The Canucks, to my eye, could gain a real advantage if they did their best to stick with Eddie Lack, Jacob Markstrom, Joacim Eriksson and the occasional sellsword rather than look to the market to upgrade their goaltender. I feel there’s some real cause-and-effect when people look to great teams and point out that the team has a great goaltender. You’re not going to win a Cup if all you have is a great goaltender, and you’re making it difficult on yourself to put a great team on the ice if you’re using up nearly 10% of your salary space on a goaltender.
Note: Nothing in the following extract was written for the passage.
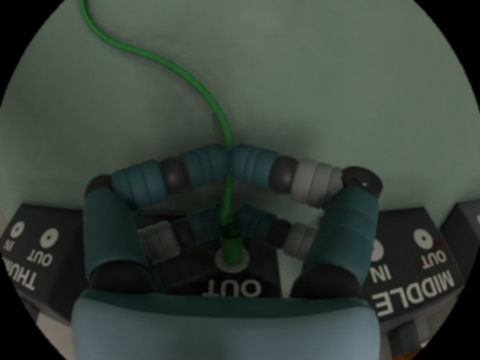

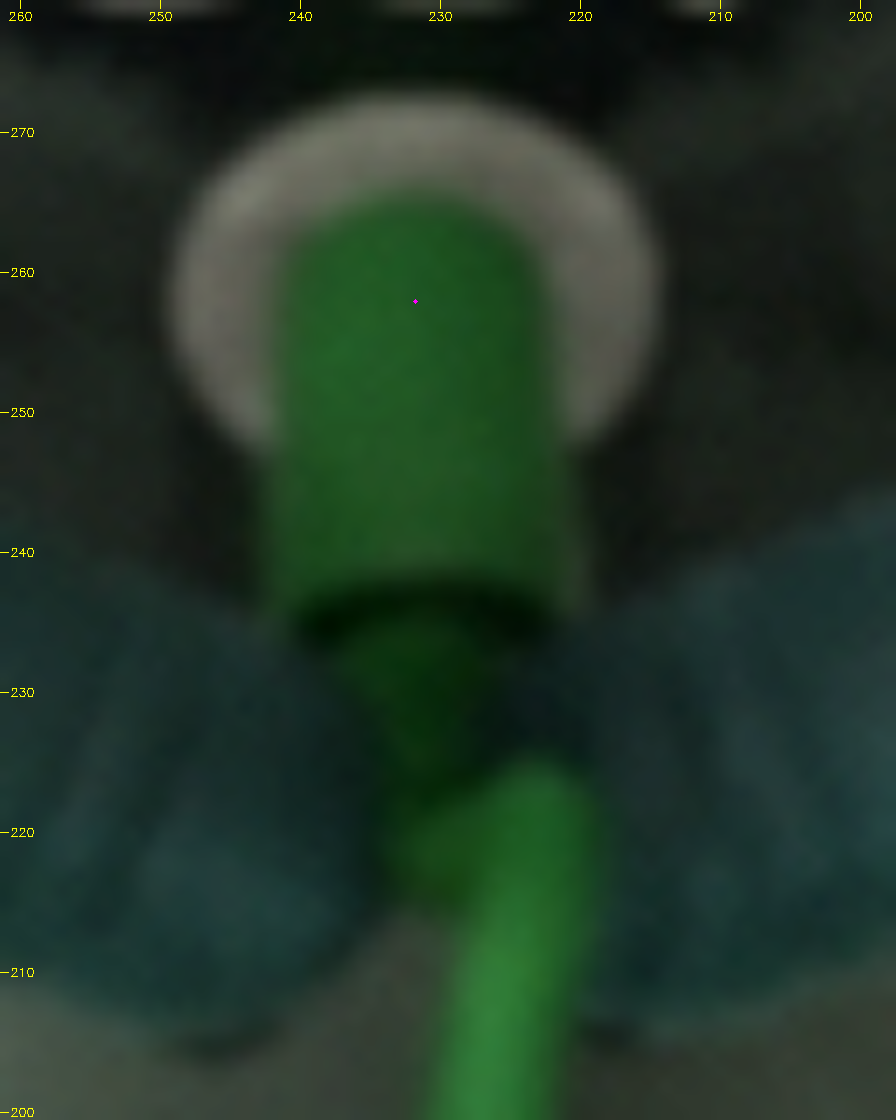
And then, when your fate rests on the success of a player like Price or Lundqvist, and said player gets hurt, then you’re up the creek without a paddle, and need to bank on your backup having one of the best stretches of his career to pull it off.
I’m not counting out Peter Budaj and the Habs, but the smart money was on the Rangers before this series started. With Lundqvist’s extension kicking in next year, I wonder if this is the last best chance they have to win a Cup with a roster of skaters this good.